The most used modern formats for images and videos (.webp, .webp, .mp4, etc.) use much more advanced compression techniques.

How are programs encoded? The instructions for x86 processors are complex and hard to parse; the ones for ARM are easier, but still well beyond the scope of this course.

A simpler example would be Java bytecode.

Java code gets translated into a .class file, that gets fed to the Java Virtual Machine to be executed.

The .class file usually starts with some bytes containing metadata: a 4-bytes "magic number" (which is the same in all Java class files), and 4 bytes that indicate the version of Java it was compiled for.

Next comes a segment containing all of the constants used in the program, and since different programs can use wildly different amounts of constants, this segment doesn't have a fixed size and it begins with 2 bytes indicating how many constants it contains. The interfaces, fields, methods and attributes of the class are also stored in analogous variable-sized segments.

If you zoom in on a specific method, the actual operations are encoded using opcodes. A Java opcode is an unsigned 8-bit integer, allowing for 256 possible opcodes, of which ~200 have been assigned a meaning as of the latest Java version. Each opcode expects a certain number of bytes as operands; for example, the opcode number 16 is bipush and it expects one byte as argument (that will push on the stack).

So when parsing the instructions, the virtual machine is supposed to

...until the end of the sequence of instructions.

This is a much simpler structure than the one used by the machine code of modern CPUs, but it's enough to encode any Java program (which includes most Android apps).

The scripting language used on the Bitcoin blockchain is also composed of opcodes, that get combined to program transactions and smart contracts.

The protocols that define how data is transferred on the net tend to have flexible binary formats, to accomodate a wide array of contents and situations.

The main protocol to transmit packets of data on the internet is ipv4. This is how an ipv4 packet is structured:

We're not gonna dive into every detail of the protocol, we'll just make a few observations.

The packet is divided into a header (metadata describing the packet and how to handle it) and a payload (the actual data being transmitted). All of the fields except the last one form the header.

The header starts with a small version field, indicating the version of the protocol we're using. In ipv4 this field is always carrying the value 4.

All of the fields in the header have a fixed size, that sum up to 20 bytes in total, except the options field, which can have a size ranging from 0 to 40 bytes (0 to 320 bits).
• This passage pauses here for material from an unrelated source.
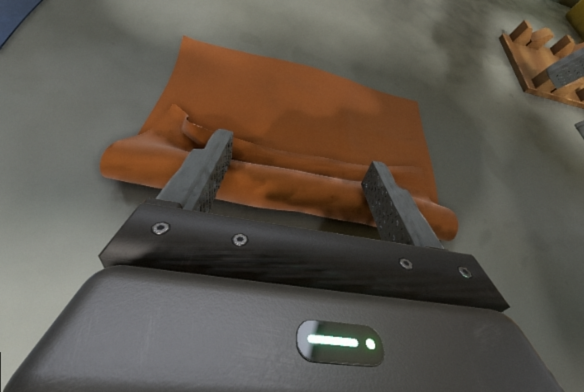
Because of that, the header can have a size ranging from 20 to 60 bytes, and that's why it has a header length field, to communicate how big the header is. If you didn't know the exact length of the header, you might accidentally parse a piece of the payload as header, or viceversa.

The payload is also of variable size, that's why we also have a "total length of the packet" field, specifying how big the packet is in total (header + payload).
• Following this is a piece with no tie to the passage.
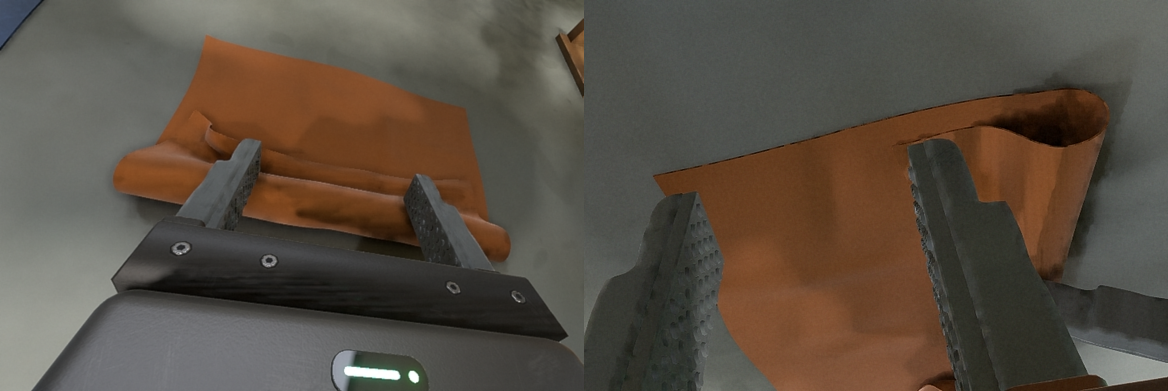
These are all things you'll find often when working with communication protocols. Data gets broken down into smaller packets with a minimum and maximum size; the packets get tagged with a header containing info about which version of the protocol we're using (leaving room for possible future revisions of the protocol, like ipv6 has improved over ipv4), various flags, specification of the length of the packet, and other types of metadata that the designers of the protocol considered useful.
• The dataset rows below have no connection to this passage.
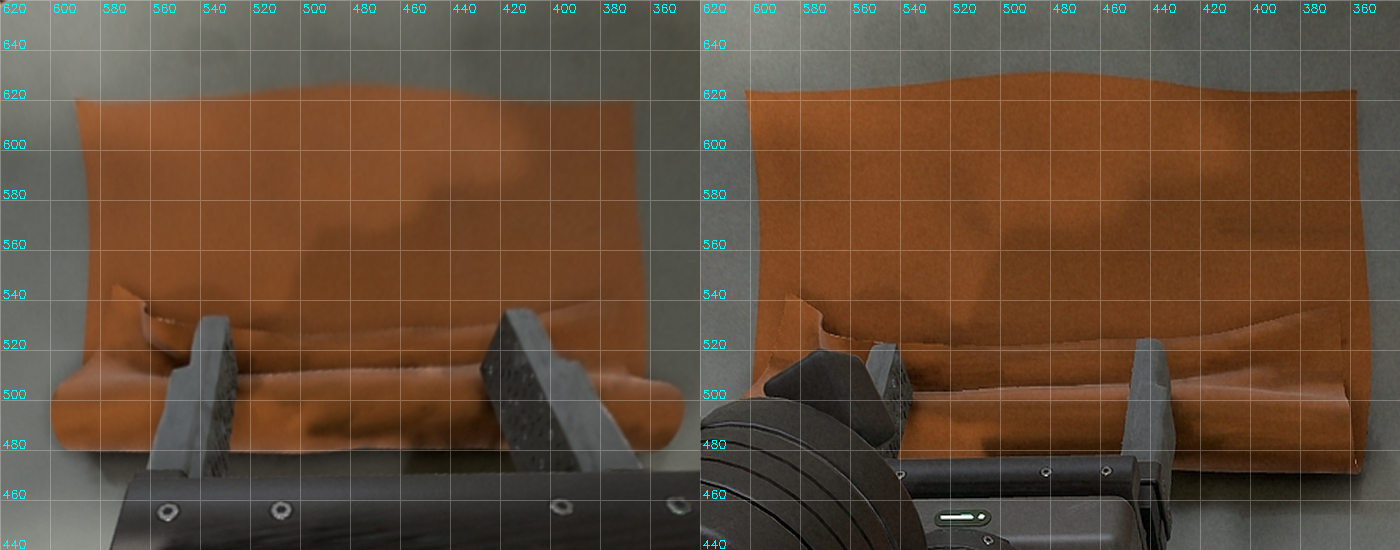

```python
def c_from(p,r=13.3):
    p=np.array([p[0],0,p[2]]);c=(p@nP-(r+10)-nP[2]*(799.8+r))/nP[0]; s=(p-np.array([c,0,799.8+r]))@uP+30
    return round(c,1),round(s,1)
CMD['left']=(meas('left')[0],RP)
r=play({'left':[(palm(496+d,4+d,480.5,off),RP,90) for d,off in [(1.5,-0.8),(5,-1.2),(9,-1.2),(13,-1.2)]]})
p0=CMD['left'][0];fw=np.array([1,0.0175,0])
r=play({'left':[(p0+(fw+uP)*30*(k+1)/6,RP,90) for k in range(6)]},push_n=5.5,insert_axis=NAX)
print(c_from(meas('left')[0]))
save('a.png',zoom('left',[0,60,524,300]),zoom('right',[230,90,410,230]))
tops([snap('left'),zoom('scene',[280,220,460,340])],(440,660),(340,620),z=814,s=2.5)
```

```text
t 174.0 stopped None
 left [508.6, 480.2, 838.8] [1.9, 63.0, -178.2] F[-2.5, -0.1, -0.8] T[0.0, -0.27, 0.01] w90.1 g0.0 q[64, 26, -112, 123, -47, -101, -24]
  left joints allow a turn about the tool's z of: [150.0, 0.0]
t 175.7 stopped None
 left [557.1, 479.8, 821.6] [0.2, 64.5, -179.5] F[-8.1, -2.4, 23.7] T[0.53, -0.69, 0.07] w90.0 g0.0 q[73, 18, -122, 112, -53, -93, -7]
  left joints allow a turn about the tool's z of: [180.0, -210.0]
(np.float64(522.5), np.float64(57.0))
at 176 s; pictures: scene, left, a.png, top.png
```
Usually the expectations of the designers don't match exactly with how the protocol is actually used: for example, the options field in the ipv4 packets is almost never used in practice. This is a pattern we will see very often in the next sections of this course, as modern hardware and software are often constrained by decisions made decades ago, by people who had different expectations about what IT was going to be.